Ese simple gesto hizo que a Bayir le brillaran las escamas.

–Quise odiarte y no pude –continuó Seleine–. Primero sentí rabia, después lástima, y ahora...

–¿Ahora qué?

–Cada día espero a que llegue la noche para venir a verte y estar contigo –suspiró.

–Entonces... ¿me amas? –los ojos del pez se abrieron como grutas submarinas.

¿Le amaba?

La joven volvió a acariciarle la cabeza. Miró su cuerpo rendido. Recordó al exuberante pez que surcaba los mares cuando estaban juntos.

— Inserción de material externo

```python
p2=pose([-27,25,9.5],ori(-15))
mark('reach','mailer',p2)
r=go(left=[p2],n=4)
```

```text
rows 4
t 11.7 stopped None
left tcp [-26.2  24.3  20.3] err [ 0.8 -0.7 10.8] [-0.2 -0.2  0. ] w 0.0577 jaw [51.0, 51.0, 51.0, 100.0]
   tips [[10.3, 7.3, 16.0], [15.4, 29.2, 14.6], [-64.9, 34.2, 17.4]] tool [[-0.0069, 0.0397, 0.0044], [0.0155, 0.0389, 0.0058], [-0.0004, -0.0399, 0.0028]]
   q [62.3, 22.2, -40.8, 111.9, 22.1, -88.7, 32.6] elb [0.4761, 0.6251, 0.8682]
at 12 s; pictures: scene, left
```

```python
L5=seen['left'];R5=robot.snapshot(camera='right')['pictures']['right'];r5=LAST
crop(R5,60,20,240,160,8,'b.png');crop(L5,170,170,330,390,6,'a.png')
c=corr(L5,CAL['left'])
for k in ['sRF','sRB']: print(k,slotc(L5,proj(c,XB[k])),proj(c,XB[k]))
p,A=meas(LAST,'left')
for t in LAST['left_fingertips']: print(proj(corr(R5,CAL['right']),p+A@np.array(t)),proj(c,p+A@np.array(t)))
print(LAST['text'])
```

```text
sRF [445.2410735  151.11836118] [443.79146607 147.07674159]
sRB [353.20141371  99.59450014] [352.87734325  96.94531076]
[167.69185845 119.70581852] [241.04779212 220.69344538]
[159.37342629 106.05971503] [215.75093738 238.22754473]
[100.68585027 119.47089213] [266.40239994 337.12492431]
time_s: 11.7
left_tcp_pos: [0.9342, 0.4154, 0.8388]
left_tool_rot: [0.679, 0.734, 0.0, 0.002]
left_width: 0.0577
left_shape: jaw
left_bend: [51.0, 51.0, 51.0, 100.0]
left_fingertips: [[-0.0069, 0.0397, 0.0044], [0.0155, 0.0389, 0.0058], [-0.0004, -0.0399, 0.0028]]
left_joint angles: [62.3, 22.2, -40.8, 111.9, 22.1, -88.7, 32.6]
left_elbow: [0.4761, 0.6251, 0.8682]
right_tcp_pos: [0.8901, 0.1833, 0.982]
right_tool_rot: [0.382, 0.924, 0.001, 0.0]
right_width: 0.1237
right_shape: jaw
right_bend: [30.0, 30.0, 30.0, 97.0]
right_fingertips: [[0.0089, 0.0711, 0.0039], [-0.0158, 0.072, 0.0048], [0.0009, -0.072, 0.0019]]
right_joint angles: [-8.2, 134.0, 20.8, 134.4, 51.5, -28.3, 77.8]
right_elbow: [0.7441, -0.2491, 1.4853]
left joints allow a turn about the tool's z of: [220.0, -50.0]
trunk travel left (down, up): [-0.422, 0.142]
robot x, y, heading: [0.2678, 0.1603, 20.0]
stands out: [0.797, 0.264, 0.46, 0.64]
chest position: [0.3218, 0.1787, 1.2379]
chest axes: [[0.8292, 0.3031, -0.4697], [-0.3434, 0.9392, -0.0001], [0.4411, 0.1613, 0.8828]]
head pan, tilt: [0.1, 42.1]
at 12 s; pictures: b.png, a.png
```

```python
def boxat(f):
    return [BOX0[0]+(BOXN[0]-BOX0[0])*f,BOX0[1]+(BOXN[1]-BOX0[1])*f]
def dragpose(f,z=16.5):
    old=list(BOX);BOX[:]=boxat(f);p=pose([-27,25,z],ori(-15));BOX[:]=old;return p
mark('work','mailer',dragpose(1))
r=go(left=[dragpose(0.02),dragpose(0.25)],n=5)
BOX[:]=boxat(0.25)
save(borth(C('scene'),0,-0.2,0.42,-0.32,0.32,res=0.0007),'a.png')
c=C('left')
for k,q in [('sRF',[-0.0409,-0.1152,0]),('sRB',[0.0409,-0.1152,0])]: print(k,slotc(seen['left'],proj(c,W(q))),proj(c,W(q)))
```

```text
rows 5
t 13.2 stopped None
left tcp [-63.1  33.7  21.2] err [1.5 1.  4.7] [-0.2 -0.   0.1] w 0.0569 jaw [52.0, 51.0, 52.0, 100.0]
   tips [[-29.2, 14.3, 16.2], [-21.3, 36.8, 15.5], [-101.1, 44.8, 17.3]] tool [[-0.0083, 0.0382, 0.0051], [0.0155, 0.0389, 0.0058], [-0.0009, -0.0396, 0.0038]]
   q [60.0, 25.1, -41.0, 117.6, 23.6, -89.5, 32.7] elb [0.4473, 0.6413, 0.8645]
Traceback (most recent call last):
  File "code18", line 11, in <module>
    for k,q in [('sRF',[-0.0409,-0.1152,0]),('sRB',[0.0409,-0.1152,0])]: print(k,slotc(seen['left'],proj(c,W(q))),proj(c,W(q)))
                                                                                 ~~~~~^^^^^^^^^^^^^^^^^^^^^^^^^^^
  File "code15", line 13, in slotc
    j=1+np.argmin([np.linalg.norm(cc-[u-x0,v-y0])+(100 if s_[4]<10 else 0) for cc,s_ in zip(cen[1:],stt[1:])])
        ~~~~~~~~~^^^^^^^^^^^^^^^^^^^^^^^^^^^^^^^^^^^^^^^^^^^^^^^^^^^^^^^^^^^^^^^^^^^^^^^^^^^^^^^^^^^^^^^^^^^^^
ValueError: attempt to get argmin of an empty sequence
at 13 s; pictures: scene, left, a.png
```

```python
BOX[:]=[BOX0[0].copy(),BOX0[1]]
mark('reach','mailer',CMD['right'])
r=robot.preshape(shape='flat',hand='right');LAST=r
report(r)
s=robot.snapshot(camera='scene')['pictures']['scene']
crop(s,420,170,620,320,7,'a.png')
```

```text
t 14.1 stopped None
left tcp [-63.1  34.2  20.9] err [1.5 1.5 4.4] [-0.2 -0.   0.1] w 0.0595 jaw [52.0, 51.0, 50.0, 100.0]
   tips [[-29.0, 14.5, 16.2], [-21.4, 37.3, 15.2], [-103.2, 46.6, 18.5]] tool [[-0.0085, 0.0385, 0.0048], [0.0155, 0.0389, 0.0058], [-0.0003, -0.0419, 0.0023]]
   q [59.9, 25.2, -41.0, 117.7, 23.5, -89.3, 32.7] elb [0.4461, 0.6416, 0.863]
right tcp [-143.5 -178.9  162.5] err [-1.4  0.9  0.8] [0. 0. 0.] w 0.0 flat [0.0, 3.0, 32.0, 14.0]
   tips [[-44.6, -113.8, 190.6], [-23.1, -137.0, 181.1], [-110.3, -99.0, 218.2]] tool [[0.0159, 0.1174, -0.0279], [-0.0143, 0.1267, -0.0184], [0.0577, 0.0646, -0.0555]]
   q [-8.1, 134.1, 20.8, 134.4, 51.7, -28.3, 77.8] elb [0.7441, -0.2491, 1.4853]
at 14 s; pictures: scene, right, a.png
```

Ahora solo era una sombra de lo que había sido...

–Sí –se rindió ante la evidencia–, te amo, Bayir.

–Ahora que lo sé, moriré feliz –afirmó, y se abandonó por completo sobre el lecho marino.

–¡No puedes morir! –gritó Seleine.

–Ya no puedo seguir aquí –reveló él.

–Ni yo vivir siempre en el fondo del mar –dijo ella.

Y entonces intercambiaron la mirada más hermosa, y también la más triste.

Hermosa, porque finalmente el amor los había unido.

Triste, porque no podrían estar juntos jamás.

A no ser que...

–Bayir –dijo de repente la joven–, mañana volveré a por ti. Aguanta un día más. Solo uno más, ¿de acuerdo?

–¿Qué vas a hacer? –quiso saber el pez.

Pero Seleine ya nadaba hacia la superficie de la laguna.

–¡Un día! –gritó con ánimo y determinación–. ¡Solo un día más!